- Battle of Santa Clara: Part of United States occupation of Nicaragua, Banana Wars Santa Clara Battle of Santa Clara (1927) (Nicaragua)
| Date | 27 July 1927 |
| Location | near Santa Clara, Nicaragua |
| Result | American-Nicaraguan victory |

Belligerents
- United States Nicaragua: Sandinistas

Commanders and leaders
- Maj. Oliver Floyd: Porfirio Sanchez

Strength
- 75 marines 150 national guard 2 aircraft: 120– 150 guerrillas 2 machine guns

Casualties and losses
- None: 60 killed (from both the skirmish and the airstrike.) 1 captured (later released) 12 mules killed 8 mules captured

= Battle of Santa Clara (1927) =

The Battle of Santa Clara took place on 27 July 1927, during the American occupation of Nicaragua of 1926-1933. After being ambushed by Sandinista forces at the Battle of San Fernando, Major Oliver Floyd's expedition of American Marines and Nicaraguan Provisional Guardsmen continued its advance into enemy-held territory in northern Nicaragua.

On the 27 July two American airplanes spotted forty Sandinistas waiting in ambush. The aircraft received fire from an enemy machine gun and a dive bombing raid ensued, with three bombs being dropped on the Nicaraguan rebels. The American aviators reported seeing six Sandinistas "dead or seriously wounded."

Major Floyd's Marine and Provisional Guard expedition eventually reached the area one mile southeast of Santa Clara, where they were attacked by a force of between 60 and 120 (possibly up to 150) Sandinista insurgents who were armed with two machine guns. One of the machine guns was confirmed to be a Lewis gun and the other one was suspected of being one as well.

The battle raged from 2:30 to 4:00, with the Sandinistas being eventually driven back.

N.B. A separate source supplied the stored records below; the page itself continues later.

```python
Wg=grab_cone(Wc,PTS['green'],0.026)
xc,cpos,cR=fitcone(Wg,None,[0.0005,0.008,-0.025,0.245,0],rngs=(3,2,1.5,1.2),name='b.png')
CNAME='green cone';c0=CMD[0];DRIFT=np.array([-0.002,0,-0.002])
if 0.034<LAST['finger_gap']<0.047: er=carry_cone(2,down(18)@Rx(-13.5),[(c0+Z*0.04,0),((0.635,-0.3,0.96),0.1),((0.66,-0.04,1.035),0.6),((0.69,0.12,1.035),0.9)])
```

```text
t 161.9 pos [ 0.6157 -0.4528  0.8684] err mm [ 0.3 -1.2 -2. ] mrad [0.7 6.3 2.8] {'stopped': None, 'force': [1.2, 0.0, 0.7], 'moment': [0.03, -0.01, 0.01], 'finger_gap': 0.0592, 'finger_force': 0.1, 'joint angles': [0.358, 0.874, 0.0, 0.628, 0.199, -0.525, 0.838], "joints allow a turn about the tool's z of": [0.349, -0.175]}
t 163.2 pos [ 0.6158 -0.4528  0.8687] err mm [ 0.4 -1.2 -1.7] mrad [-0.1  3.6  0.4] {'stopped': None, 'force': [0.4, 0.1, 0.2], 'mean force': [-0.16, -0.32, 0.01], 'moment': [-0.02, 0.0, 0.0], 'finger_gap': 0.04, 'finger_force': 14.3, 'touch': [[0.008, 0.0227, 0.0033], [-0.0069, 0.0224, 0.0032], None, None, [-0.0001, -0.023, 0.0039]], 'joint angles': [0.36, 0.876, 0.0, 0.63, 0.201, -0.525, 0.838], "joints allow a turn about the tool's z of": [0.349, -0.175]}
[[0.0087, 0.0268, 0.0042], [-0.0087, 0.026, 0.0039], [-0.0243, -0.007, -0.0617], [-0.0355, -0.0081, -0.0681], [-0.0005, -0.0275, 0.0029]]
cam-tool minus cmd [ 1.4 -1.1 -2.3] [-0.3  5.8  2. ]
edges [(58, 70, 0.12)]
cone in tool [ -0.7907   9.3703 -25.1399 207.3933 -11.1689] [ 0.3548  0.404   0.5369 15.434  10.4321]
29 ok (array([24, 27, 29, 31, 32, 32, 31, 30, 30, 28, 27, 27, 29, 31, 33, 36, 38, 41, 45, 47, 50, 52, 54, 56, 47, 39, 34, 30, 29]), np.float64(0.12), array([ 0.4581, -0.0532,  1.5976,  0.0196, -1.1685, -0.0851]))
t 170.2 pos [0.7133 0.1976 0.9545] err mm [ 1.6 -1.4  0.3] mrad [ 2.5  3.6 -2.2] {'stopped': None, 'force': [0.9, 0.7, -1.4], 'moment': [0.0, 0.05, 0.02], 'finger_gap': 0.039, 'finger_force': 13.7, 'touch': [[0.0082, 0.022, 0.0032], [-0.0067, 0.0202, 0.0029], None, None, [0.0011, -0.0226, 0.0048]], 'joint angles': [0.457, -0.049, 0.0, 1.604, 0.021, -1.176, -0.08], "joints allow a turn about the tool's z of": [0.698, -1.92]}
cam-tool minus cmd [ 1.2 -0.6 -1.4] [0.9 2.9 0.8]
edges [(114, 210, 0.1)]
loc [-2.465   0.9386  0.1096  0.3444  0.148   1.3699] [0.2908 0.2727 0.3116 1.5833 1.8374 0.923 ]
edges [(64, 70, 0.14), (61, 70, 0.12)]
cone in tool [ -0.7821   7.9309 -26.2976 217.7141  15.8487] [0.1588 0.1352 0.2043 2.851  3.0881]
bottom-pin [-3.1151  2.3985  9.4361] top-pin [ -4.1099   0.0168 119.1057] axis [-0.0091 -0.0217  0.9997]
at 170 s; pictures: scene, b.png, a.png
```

The American and Nicaraguan government forces didn't suffer any casualties, while five dead rebels were found on the battlefield. However, Augusto César Sandino would later admit to losing up to 60 men killed and wounded during the action (although this number may include the casualties from the air raid prior to the battle). Sandino had a tendency to greatly exaggerate numbers related to the battles during his rebellion, so this number of 60 is probably inaccurate. One young Sandinista, who was pretending to be dead, was captured, but later released.

In addition to human losses, twelve of Sandino's animals were killed and eight were captured.

The clash at Santa Clara, along with the previous battles at Ocotal and San Fernando (both of which also took place in July 1927) convinced Sandino to alter his tactics. According to author Neill Macaulay, "he would attack only when the odds were heavily in his favor-when he clearly had the advantages of surprise, cover, and superior firepower. Never again would he foolishly 'stand his ground,' nor would he try to redeem an attack that had hopelessly bogged down. Major Floyd might wage a 'blood and thunder campaign,' but Sandino would adopt the hit-and-run tactics of guerrilla warfare." After the Battle of Santa Clara, the Sandinistas fell back to "the jungles around El Chipote mountain," which was "ideal country for guerrilla warfare."